The first SARS-CoV-2 genome sequence was released [8] on January 10, 2020. This was a major catalyst in the development of molecular diagnostic tests and therapeutics against the SARS-COV-2, including vaccines. While the diagnostic tools and therapeutics were being developed and/or undergoing (pre) clinical trials, the widespread use of PPE combined with the implementation of measures such as social distancing, and travel restrictions and the use of “online” services and meetings including “COVID-19 Apps” has played a critical role in combating the pandemic. As a result of the Emergency Use Authorization (EUA) as a countermeasure during the current pandemic, there are over two hundred SARS-CoV-2 diagnostic tests (molecular, antigen and serological) [9] and a few therapeutics available for use. The therapeutics under the EUA include COMIRNATY (BNT162B2) by Pfizer-BioNTech [10], mRNA-1273 by Moderna [11], and Casirivimab and Imdevimab by Regeneron Pharmaceuticals [12]. In October 2020, the FDA approved, Veklury (remdesivir) for the treatment of COVID-19 in certain situations [13]. On December the 30th, the British Medicines and Healthcare Products Regulatory Agency (MHRA) approved [14] the vaccine, AZD1222 by AstraZenenca (UK). The approval of the AZD1222 is a major step forward in combating the virus and furthermore, the vaccine is more affordable, easier to transport and store compared with the messenger-RNA-based vaccines. Currently, there are over eight hundred COVID-19 therapeutics [15] being developed worldwide. This includes a single-dose inter-nasal vaccine being developed by Altimmune (USA) [16].

The devastating impact of COVID-19 has nevertheless spawned, revolutionized, transformed and accelerated innovations. Digital medicine and digital services provide technological as well as economical solutions for monitoring and integrating vast amounts of data for addressing health issues confronted by patients and stakeholders. The use of Electronic Health Records (EHR) will play an increasing and a pivotal role during the pandemic and post-COVID-19. Some of the exciting developments and deployments include the use of telemedicine, “big data”, Artificial Intelligence (AI), machine learning, the potential use of drones for transportation of medical supplies and collection of specimens (e.g., clinics and airborne microbes such as SARS-CoV-2), including the potential use of satellites for COVID-19-related meteorological applications [17-19]. Some of the other emerging tools and technologies include the medical imaging system such as the “red dot” developed by (UK); it uses an AI algorithm with machine learning for detecting abnormalities with 90% accuracy within 30 seconds in chest X-rays of patients with COVID-19 [20]. Similar AI tools such as the XGBoost and BlueDot with machine learning are being used for diagnosis and for detection of viral outbreaks [21]. The role of nasopharyngeal and oropharyngeal microbiota in immunity, however, is in its infancy. Nevertheless, further studies may provide insight into the viral impact on the “ecosystem”, the pathogenesis, the potential role in immunity and the possible role of the microbiota on the outcome of a disease such as the COVID-19 and the recoveries by the infected patients.

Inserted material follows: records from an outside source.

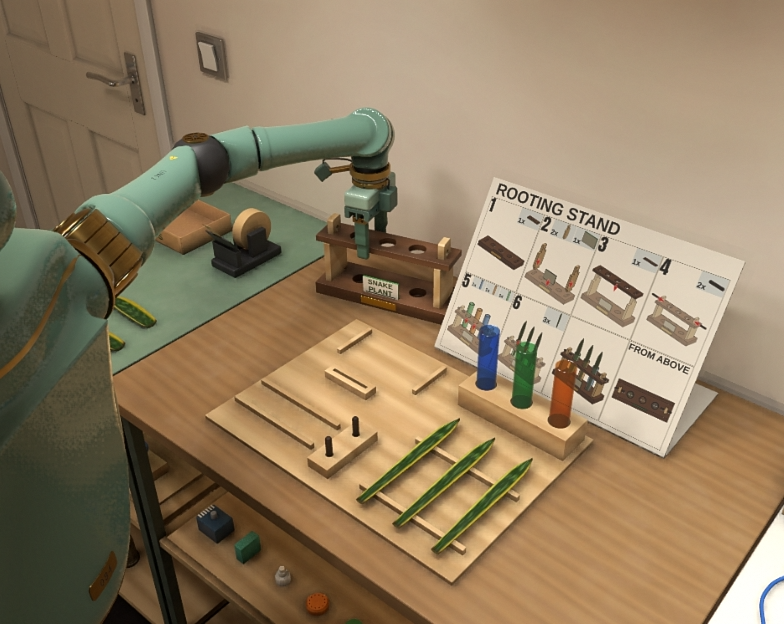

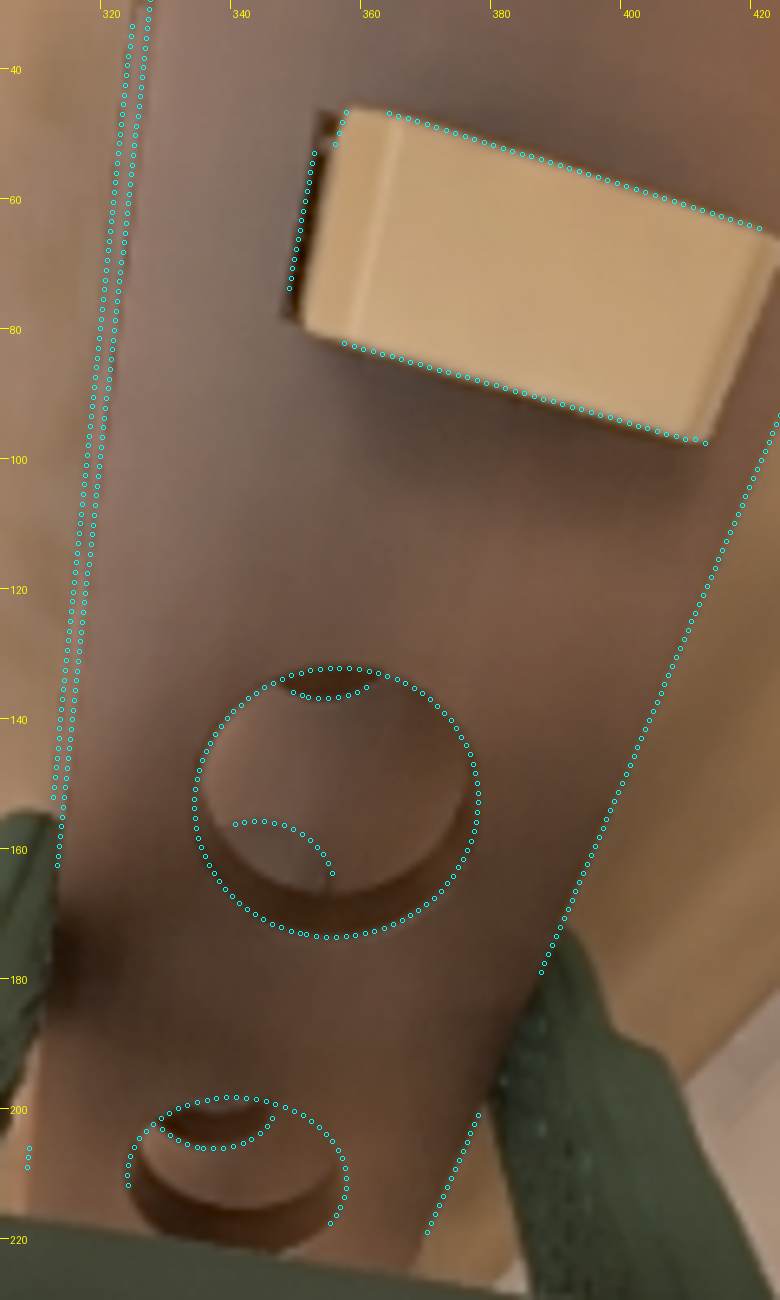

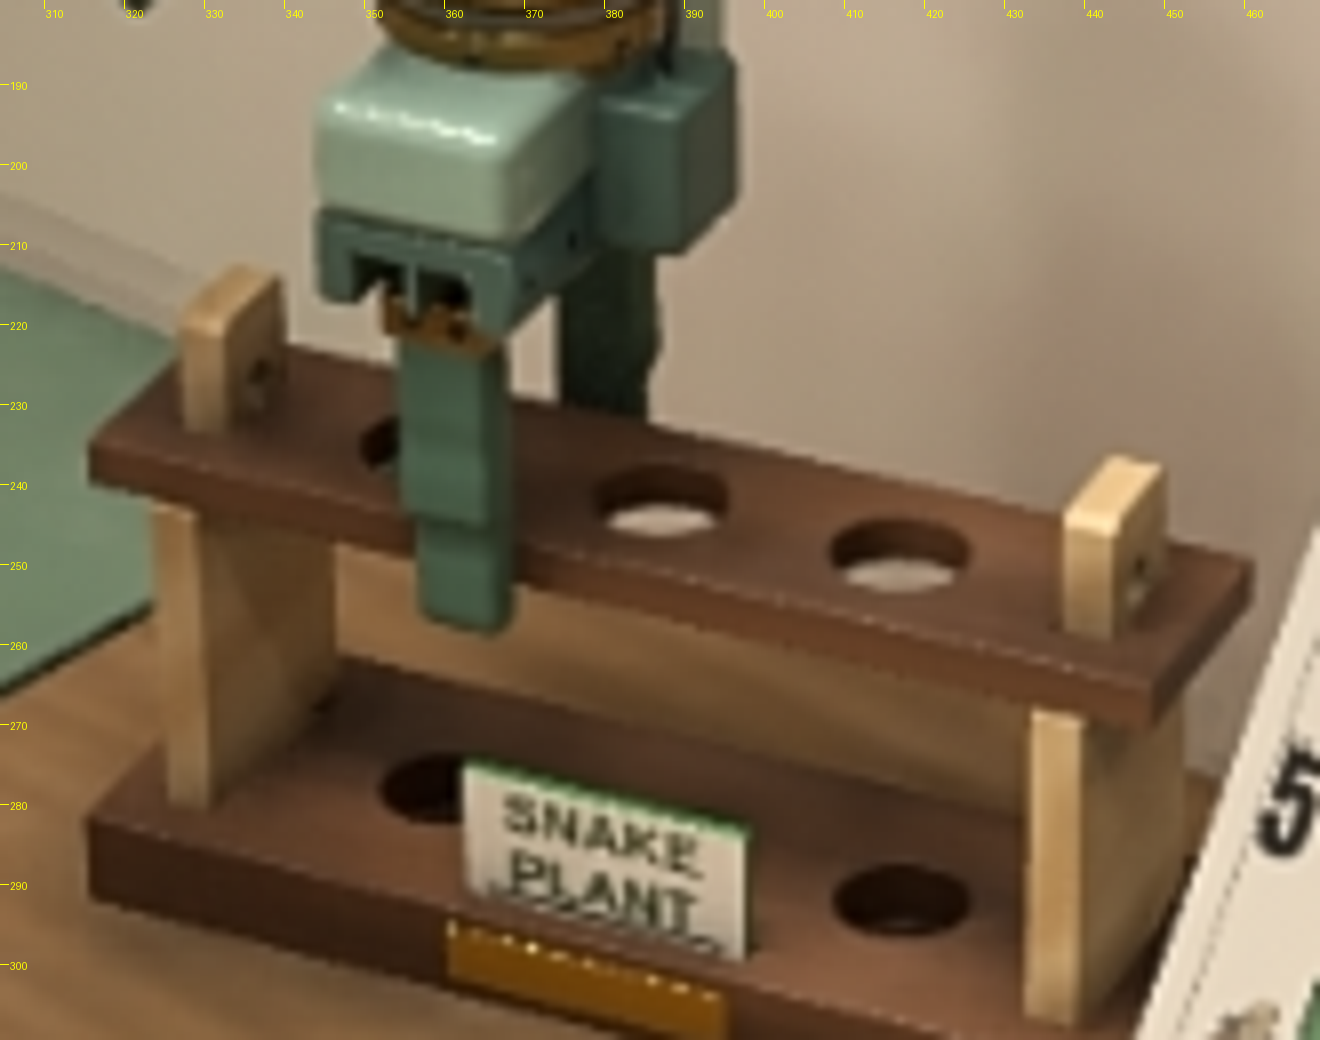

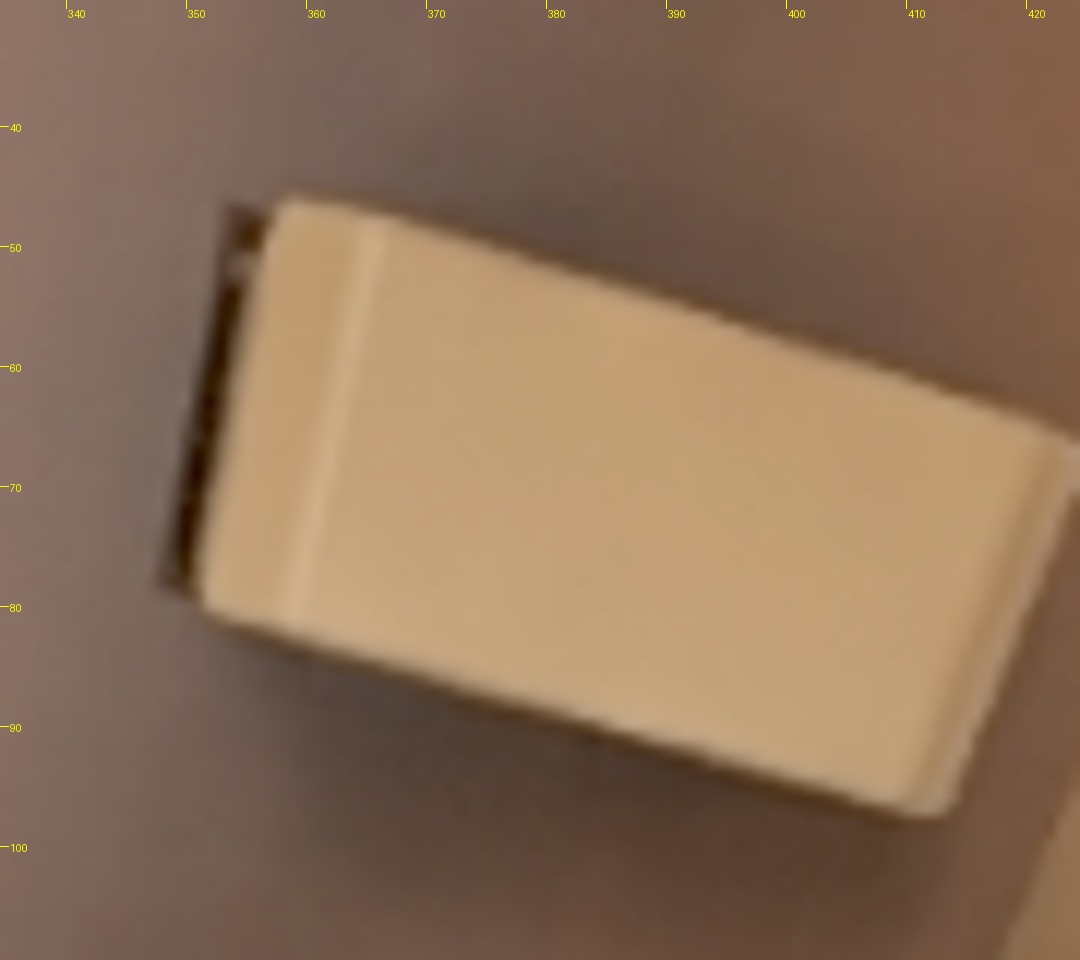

The concerted effort by the public and all the stakeholders including the massive infusion of money into the COVID-19 programs by governments, industries, institutes, and charitable organizations such as the Bill and Melinda Gates Foundation has been a “key catalyst” and a shared responsibility for inspiring and fueling the development and deployment of novel technologies, diagnostic tools as well as therapeutics and educational programs.

I look forward to the participation and contribution by researchers, clinicians, scientists including stakeholders on an exciting and an enriching journey together for the global betterment.